The d.school was bustling last week with the launch of the Fall academic quarter, and it felt good to get back to it!
Week one was hectic, and also wonderful to finally meet my students. It’s a diverse, curious, creative bunch, and we’re slowly building community together. This week we dug into readings from Design Justice from Sasha Costanza-Chock and Race After Technology from Ruha Benjamin. Students asked really wonderful reflections and questions like…
”All objects have politics, and so, when designing anything, it is imperative to have these axes of inequality at the forefront of the design process.”
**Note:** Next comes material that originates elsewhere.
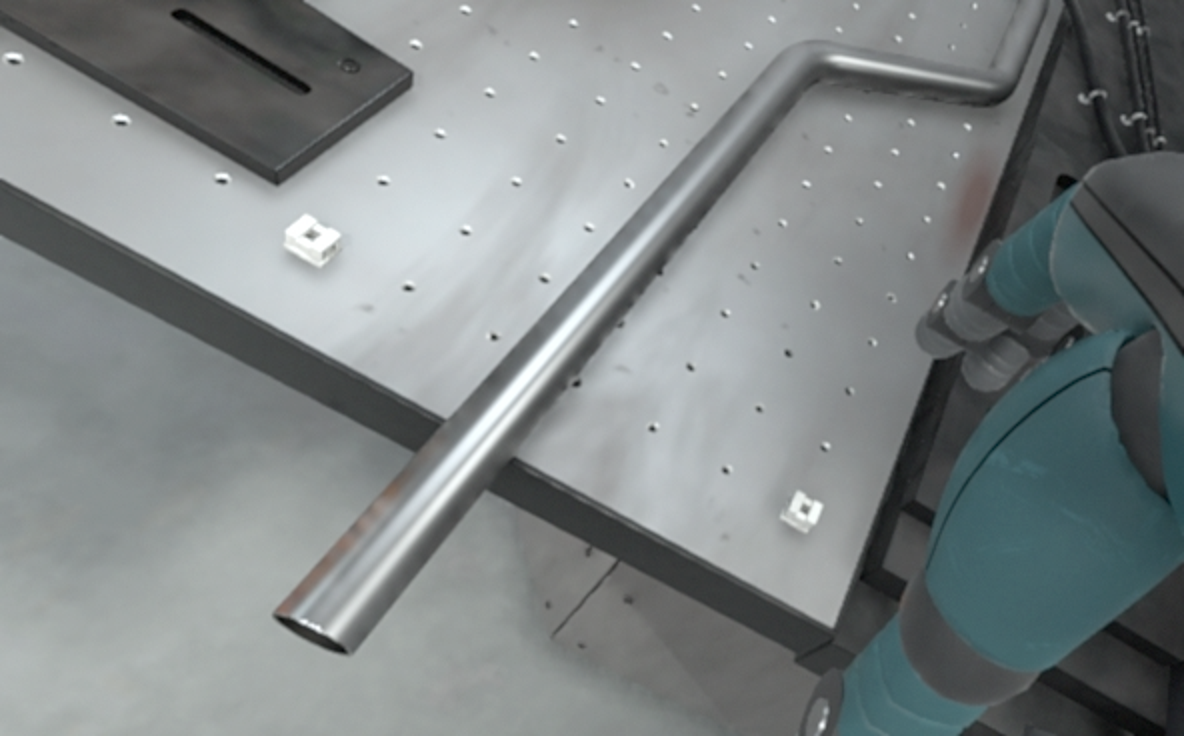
“I think that this idea should be at the center of the conversation on design: while many may assume a hands-off approach when developing technology, it’s important to look at the potential consequences in the long term, and not just immediate affordance, of a product. Regardless of whether a piece of technology is intentionally discriminatory, its failure to dismantle societal barriers for marginalized groups within its design can still be considered a design flaw.”
“In the discussion of what technologies are necessary, we must discuss not only whether something is profitable, but whether it is a positive contribution to the progression of social efforts and equity. Maybe need finding should be reframed to not only look for what some might need, but also to look through a societal lense to see what is needed AND beneficial.”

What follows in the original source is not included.